As this practice impaired the independence of the judiciary and made it subservient to the political departments, the constitutional commissions of 1986 decided to correct it. But how? Like a mental retardate grappling with a simple problem, it created the Judicial and Bar Council.

Under the present rule, appointments to the judiciary, including the Supreme Court, are no longer subject to confirmation by the Commission on Appointments. The president of the Philippines can now appoint a judge, or even a justice, without legislative clearance. The only need now (besides the prescribed constitutional qualifications) is that the appointee must be previously and formally nominated by the Judicial and Bar Council. Any judicial appointment without such nomination is invalid and ineffective.

That is the only check on the president’s power to appoint judges, but is it really a check? I mean, is it really an effective check?

Under Art. VIII, Sec. 8(1) of the Constitution, the Judicial and Bar Council is composed of the chief justice as chairman, the secretary of justice, and a representative of Congress as ex officio members plus four regular members appointed by the President with the consent of the Commission on Appointments.

The regular members enjoy the same compensation and privileges as the members of the constitutional commissions except that they may be removed like ordinary public servants and not by impeachment. Another dissimilarity is that after their staggered terms of four years, they may be reappointed in the president’s discretion.

A majority vote is needed for a nomination to be made by the seven members of the JBC. So the president who wants to appoint a particular individual as a judge, or even a justice of the Supreme Court, or even its chief justice, will need such majority for that appointment. The name of that candidate must be included in the list of at least three nominees to be submitted to him by the JBC, without which his preferred choice is not eligible for consideration, let alone appointment.
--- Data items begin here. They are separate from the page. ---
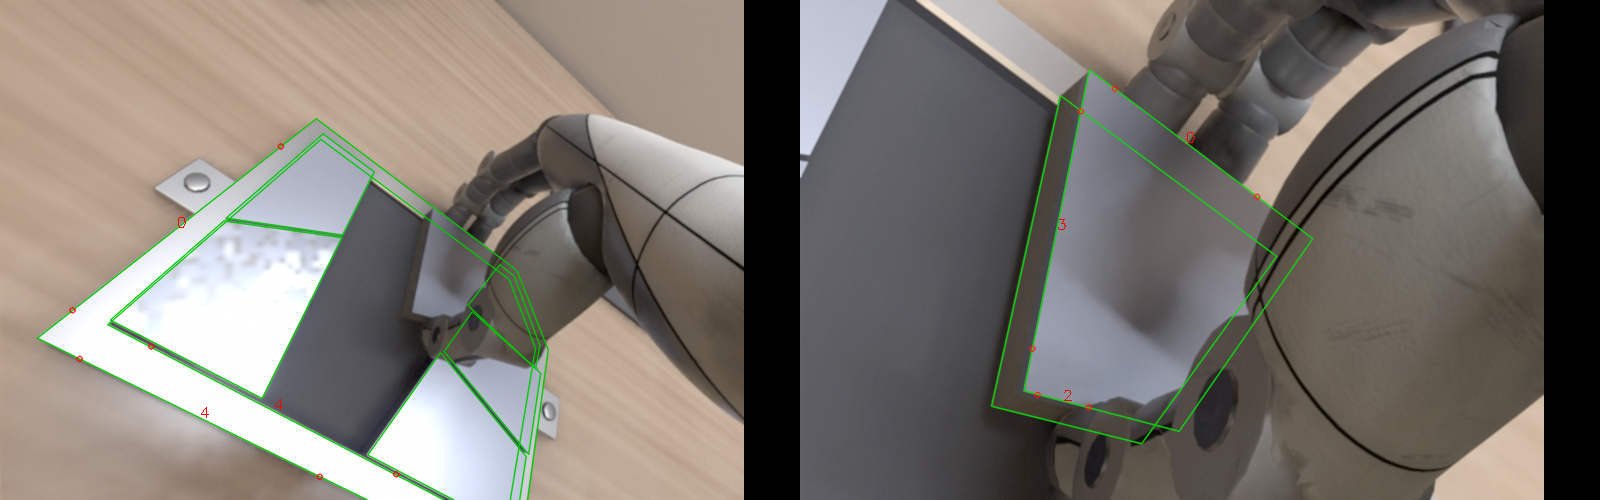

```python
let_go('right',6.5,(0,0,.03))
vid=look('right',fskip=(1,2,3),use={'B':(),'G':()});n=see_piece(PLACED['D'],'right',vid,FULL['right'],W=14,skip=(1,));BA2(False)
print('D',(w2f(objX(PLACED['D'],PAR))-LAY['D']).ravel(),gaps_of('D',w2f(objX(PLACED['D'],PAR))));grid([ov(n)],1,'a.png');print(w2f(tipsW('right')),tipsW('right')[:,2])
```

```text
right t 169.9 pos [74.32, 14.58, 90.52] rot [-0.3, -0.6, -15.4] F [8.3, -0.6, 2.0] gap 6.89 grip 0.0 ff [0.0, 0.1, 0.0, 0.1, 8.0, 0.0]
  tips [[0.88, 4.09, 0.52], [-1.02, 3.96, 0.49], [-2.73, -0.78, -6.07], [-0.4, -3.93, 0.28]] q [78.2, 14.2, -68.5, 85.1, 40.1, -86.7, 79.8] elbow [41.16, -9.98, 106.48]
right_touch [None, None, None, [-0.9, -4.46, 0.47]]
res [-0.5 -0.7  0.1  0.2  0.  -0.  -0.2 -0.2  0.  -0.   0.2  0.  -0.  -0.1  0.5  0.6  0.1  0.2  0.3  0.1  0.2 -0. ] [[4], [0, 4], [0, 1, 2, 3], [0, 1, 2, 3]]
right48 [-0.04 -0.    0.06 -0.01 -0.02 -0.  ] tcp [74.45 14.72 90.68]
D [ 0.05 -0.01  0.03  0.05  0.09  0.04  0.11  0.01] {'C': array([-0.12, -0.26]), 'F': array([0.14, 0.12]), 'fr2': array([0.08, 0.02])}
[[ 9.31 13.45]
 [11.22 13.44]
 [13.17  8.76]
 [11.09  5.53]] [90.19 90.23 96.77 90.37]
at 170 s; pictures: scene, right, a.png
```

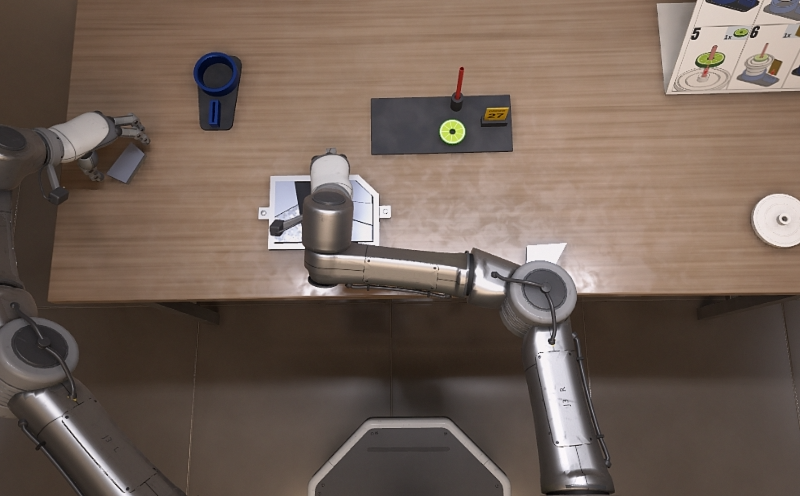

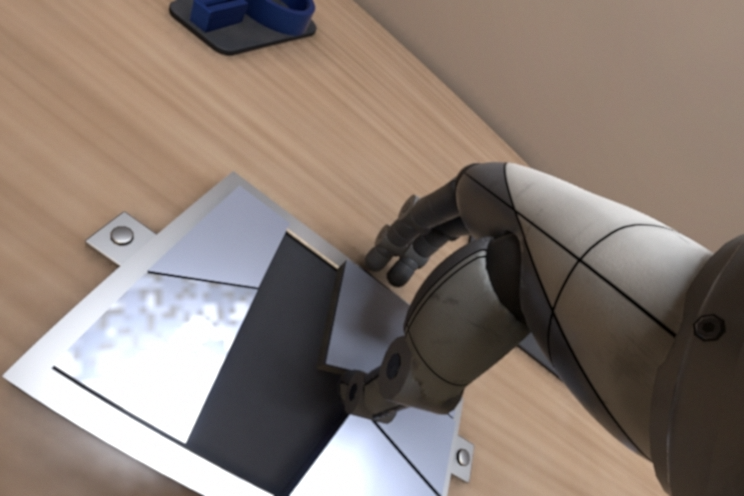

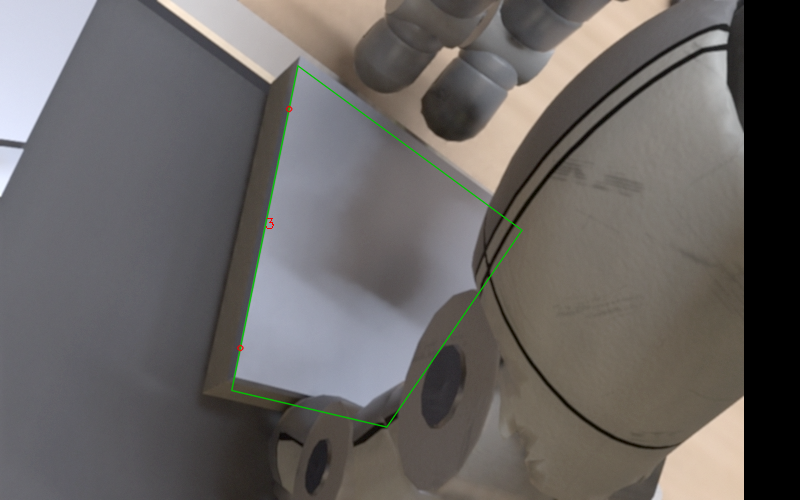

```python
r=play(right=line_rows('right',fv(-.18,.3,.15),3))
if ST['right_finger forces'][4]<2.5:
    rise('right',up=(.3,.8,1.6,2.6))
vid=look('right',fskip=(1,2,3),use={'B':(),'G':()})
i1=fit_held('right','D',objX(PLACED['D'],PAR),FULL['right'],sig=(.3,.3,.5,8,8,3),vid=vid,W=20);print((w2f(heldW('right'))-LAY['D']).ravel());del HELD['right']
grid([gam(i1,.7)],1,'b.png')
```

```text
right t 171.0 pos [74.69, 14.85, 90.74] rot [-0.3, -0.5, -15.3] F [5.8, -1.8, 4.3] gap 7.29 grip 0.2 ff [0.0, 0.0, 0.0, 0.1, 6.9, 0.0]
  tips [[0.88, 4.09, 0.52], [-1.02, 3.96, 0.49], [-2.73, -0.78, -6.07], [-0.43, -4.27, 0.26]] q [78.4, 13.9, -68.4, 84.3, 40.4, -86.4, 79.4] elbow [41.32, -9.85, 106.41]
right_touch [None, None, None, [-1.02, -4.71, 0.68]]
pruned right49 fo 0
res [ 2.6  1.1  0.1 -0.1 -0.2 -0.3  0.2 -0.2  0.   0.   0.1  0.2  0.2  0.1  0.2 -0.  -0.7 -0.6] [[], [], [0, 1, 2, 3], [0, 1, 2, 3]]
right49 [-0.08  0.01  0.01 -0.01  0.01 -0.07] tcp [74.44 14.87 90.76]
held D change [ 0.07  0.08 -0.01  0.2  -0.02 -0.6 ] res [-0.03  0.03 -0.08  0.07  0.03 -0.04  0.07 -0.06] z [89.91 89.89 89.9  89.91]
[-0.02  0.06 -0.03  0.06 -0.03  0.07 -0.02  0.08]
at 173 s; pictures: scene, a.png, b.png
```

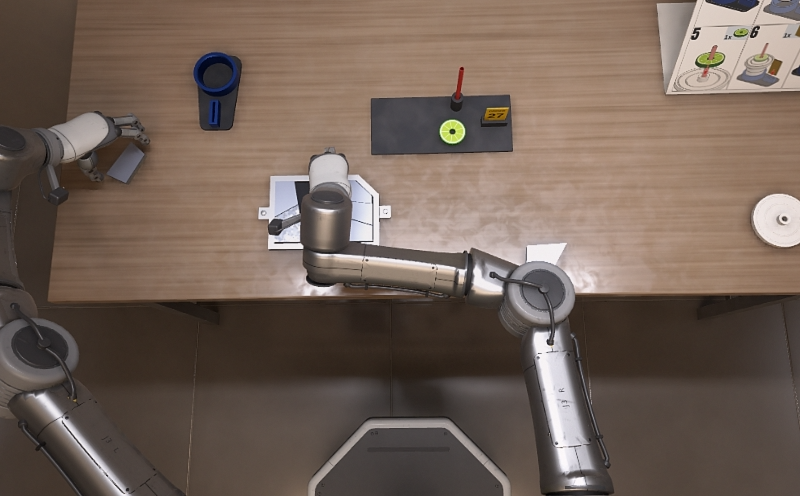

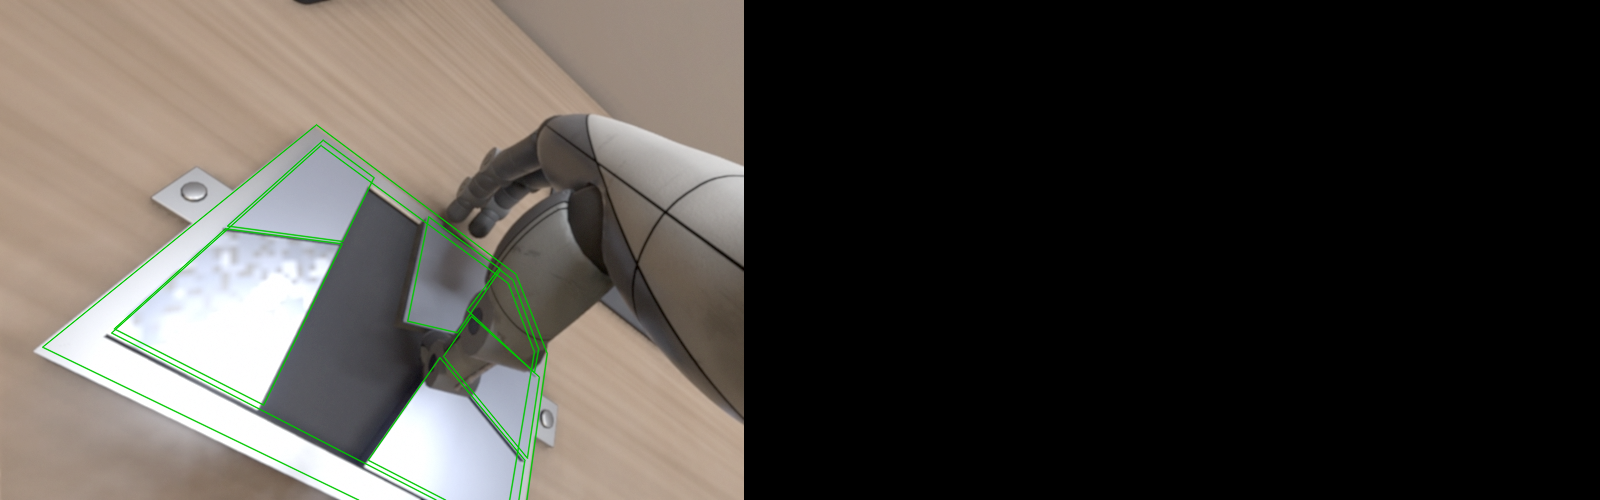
We presume at the outset that the chief justice will have an open mind on the matter and that, as head not only of the JBC but the Judiciary itself, he will not be subject to the coercive persuasions of the president of the Philippines. But it will be different with the other less objective and more obliging members of the JBC.

The consent of the secretary of justice is a given because he is a Cabinet member under the president’s control. The representative from Congress is usually from the majority party headed by the president who can also order his concurrence. But there will still be need for the cooperation of at least two of the regular members to make the needed nomination of the chief executive’s chosen one.

How does the president get it? Simple. All he has to do is promise the regular members that when their terms end, they will be reappointed. This is not a trivial favor; this means that the reappointed members can, if they comply with his command, continue serving for another four years and enjoying the same benefits as the members of the constitutional commissions. They will continue to receive flatteries and favors from persons seeking to be nominated for judicial appointment or promotion. They will continue to be addressed as “honorable.”

I do not submit that this has been happening in the JBC regarding the several appointments made by President Macapagal-Arroyo to the courts of justice, including the Supreme Court. But I do think that this may happen, and probably has, considering some recent judicial appointments that have raised eyebrows. It is just possible that they were nominated by some of the regular members of the JBC who have been or will be re-appointed with GMA’s gratitude for cooperating with her.

I remember with pride that during my tenure on the Supreme Court, there were at least two times when the appointment of aspirants to the Supreme Court strongly recommended by the president of the Philippines was blocked by the JBC. Even then, the four regular members were not tempted by the hope of their deserved re-appointment if they obeyed Malacañang.